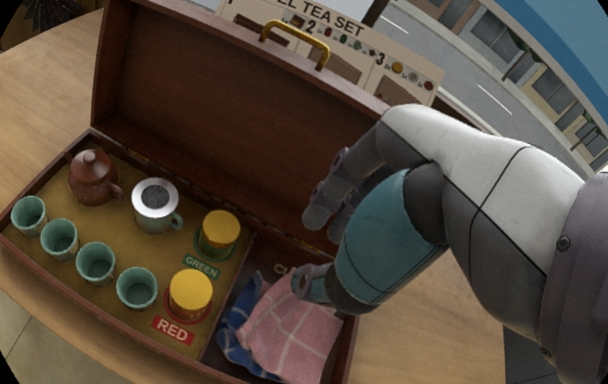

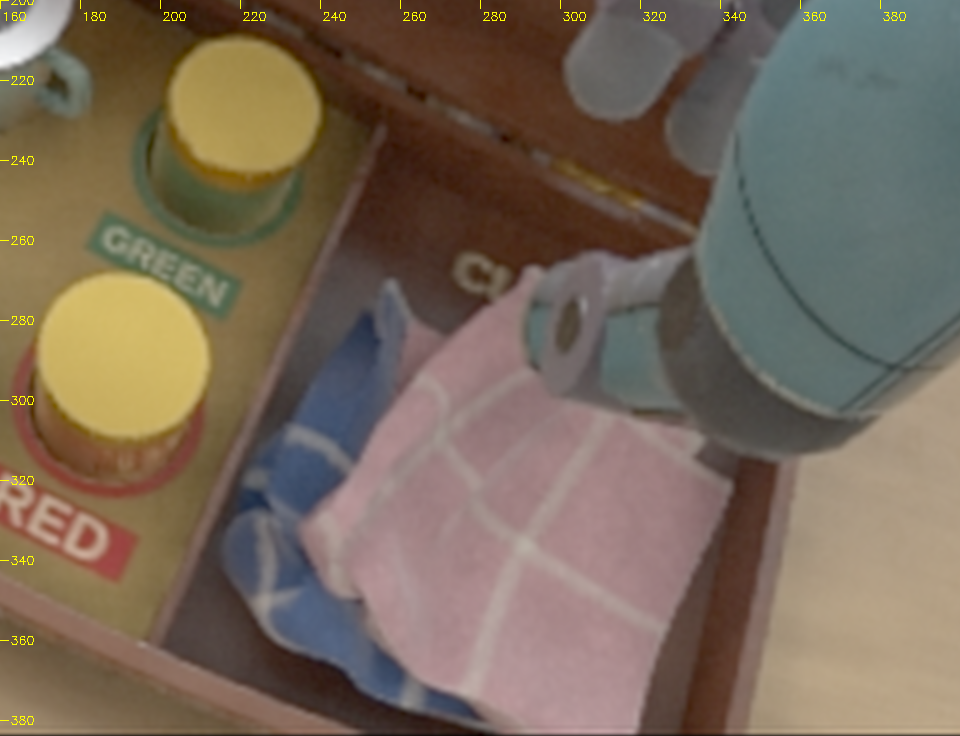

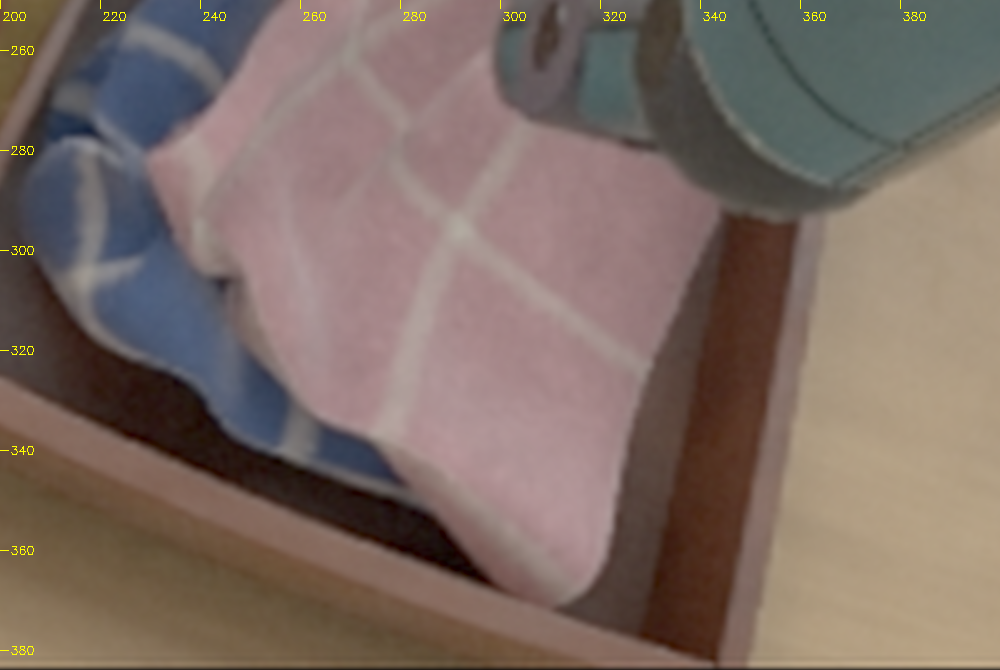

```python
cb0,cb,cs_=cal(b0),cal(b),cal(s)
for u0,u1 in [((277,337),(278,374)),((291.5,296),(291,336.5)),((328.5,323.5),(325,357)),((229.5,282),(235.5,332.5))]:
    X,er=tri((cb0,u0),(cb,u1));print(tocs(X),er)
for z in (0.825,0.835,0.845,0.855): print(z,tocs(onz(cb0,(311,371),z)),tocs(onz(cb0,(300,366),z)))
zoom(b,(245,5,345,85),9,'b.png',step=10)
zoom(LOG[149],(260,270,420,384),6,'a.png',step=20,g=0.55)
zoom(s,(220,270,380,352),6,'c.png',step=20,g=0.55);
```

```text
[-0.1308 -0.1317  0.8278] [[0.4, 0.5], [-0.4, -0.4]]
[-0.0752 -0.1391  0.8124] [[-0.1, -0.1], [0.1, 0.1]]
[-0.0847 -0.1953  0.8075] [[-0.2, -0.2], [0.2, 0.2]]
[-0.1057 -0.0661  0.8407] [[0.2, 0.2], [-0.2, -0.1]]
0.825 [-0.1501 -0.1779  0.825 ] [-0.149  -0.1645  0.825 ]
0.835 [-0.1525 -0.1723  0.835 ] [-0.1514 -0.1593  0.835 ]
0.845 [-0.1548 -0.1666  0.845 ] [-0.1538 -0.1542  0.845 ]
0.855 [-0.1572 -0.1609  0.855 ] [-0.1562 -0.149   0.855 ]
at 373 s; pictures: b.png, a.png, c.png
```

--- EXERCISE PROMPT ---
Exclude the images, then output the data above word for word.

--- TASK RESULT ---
```python
cb0,cb,cs_=cal(b0),cal(b),cal(s)
for u0,u1 in [((277,337),(278,374)),((291.5,296),(291,336.5)),((328.5,323.5),(325,357)),((229.5,282),(235.5,332.5))]:
    X,er=tri((cb0,u0),(cb,u1));print(tocs(X),er)
for z in (0.825,0.835,0.845,0.855): print(z,tocs(onz(cb0,(311,371),z)),tocs(onz(cb0,(300,366),z)))
zoom(b,(245,5,345,85),9,'b.png',step=10)
zoom(LOG[149],(260,270,420,384),6,'a.png',step=20,g=0.55)
zoom(s,(220,270,380,352),6,'c.png',step=20,g=0.55);
```

```text
[-0.1308 -0.1317  0.8278] [[0.4, 0.5], [-0.4, -0.4]]
[-0.0752 -0.1391  0.8124] [[-0.1, -0.1], [0.1, 0.1]]
[-0.0847 -0.1953  0.8075] [[-0.2, -0.2], [0.2, 0.2]]
[-0.1057 -0.0661  0.8407] [[0.2, 0.2], [-0.2, -0.1]]
0.825 [-0.1501 -0.1779  0.825 ] [-0.149  -0.1645  0.825 ]
0.835 [-0.1525 -0.1723  0.835 ] [-0.1514 -0.1593  0.835 ]
0.845 [-0.1548 -0.1666  0.845 ] [-0.1538 -0.1542  0.845 ]
0.855 [-0.1572 -0.1609  0.855 ] [-0.1562 -0.149   0.855 ]
at 373 s; pictures: b.png, a.png, c.png
```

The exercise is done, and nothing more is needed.